Going from your rough description, you're talking about a circuit with more than one mode of resonance, series and parallel. The formula remains the same, it just means that it has more than one resonant frequency so calculating the response becomes harder.
 
Like I say, there are two modes of resonance:

Series, C1 and L1.

Parallel, L1 and C1.

There's nothing complicated about that.
 
Hero999 said:
Like I say, there are two modes of resonance:

Series, C1 and L1.

Parallel, L1 and C1.

There's nothing complicated about that.
If you work out the impedance, it is parallel resonant at L2, C1.
It is series resonant at (L2 || L1), C1.
In other words, if L2=1m and L1=3m, it will be series resonant at 0.75m, C1.
Of course, we know that Fr=1/(2pi*sqrt(LC))
 
speakerguy79 said:
Just take the Laplace transform and sub in jw for sigma.

Input that into a 555, output into a constant velocity joint, and read with a left handed monkey wrench.
 
Roff said:
It is series resonant at (L2 || L1), C1.

I thought this too.
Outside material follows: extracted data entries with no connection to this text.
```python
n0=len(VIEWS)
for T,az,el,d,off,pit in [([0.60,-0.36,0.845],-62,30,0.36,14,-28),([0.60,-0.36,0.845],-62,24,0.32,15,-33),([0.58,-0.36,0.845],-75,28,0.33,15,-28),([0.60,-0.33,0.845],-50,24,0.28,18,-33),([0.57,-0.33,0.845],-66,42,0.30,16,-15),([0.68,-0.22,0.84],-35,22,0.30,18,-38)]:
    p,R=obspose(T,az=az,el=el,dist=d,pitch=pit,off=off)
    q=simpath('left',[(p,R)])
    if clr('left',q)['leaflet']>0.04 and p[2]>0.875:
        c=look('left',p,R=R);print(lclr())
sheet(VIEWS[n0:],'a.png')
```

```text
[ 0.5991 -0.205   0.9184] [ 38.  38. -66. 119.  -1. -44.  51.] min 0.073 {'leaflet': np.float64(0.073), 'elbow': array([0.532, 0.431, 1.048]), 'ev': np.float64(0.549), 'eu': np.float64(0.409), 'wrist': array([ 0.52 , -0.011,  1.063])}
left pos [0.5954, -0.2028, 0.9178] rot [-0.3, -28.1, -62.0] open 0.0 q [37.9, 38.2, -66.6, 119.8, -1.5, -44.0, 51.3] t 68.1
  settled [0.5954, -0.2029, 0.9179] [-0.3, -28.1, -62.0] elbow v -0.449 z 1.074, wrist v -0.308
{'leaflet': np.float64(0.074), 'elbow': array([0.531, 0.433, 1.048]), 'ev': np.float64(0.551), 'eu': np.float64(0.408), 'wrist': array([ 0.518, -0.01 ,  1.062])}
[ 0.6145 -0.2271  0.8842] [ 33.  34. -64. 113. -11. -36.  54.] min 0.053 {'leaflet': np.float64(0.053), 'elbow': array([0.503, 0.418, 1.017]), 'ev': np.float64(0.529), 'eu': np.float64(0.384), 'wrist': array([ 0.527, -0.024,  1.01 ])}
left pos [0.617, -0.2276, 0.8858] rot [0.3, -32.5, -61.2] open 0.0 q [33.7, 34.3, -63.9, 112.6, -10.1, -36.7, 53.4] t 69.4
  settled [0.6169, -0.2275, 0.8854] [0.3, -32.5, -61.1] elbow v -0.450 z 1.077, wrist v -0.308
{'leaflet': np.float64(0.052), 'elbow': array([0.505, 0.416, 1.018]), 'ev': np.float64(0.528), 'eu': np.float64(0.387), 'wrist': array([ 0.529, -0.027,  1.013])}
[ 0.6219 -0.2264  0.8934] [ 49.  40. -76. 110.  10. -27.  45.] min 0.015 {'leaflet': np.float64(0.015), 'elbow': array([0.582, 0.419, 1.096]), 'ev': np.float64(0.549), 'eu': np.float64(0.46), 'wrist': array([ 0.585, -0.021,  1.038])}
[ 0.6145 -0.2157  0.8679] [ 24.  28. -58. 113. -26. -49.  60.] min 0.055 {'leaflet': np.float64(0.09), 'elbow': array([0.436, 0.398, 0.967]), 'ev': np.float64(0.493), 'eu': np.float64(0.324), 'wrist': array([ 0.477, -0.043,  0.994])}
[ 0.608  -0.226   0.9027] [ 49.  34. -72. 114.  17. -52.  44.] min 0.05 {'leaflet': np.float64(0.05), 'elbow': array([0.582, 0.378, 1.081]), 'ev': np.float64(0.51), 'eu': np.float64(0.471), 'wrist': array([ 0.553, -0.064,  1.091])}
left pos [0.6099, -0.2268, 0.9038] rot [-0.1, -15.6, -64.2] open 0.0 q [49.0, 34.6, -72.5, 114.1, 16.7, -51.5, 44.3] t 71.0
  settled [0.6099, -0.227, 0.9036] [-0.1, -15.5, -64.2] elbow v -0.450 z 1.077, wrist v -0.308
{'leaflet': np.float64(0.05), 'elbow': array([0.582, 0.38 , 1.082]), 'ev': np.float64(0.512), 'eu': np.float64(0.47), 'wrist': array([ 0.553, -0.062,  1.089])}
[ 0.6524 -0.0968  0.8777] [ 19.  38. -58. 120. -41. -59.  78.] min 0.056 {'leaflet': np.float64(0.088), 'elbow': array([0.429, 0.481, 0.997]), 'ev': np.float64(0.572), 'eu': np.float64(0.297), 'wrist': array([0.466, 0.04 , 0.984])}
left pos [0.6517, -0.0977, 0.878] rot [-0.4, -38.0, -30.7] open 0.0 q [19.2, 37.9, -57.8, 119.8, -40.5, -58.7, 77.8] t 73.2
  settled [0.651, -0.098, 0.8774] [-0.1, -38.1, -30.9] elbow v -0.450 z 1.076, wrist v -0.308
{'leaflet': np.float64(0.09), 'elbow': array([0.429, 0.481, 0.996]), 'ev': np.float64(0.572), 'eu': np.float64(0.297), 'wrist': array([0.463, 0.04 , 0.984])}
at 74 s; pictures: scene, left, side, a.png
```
It all depends if the circuit is driven by a low impedance voltage source, then L2 appears to be in parallel with L1 and the circuit has one resonance at the frequency where the sum of the inductive reactances minus the capacitive reactance = 0.

Or use that other equation for frequency that you cited with the f = 1/(2*pi*(L*C)^0.5)

1/L = 1/L1 + 1/L2.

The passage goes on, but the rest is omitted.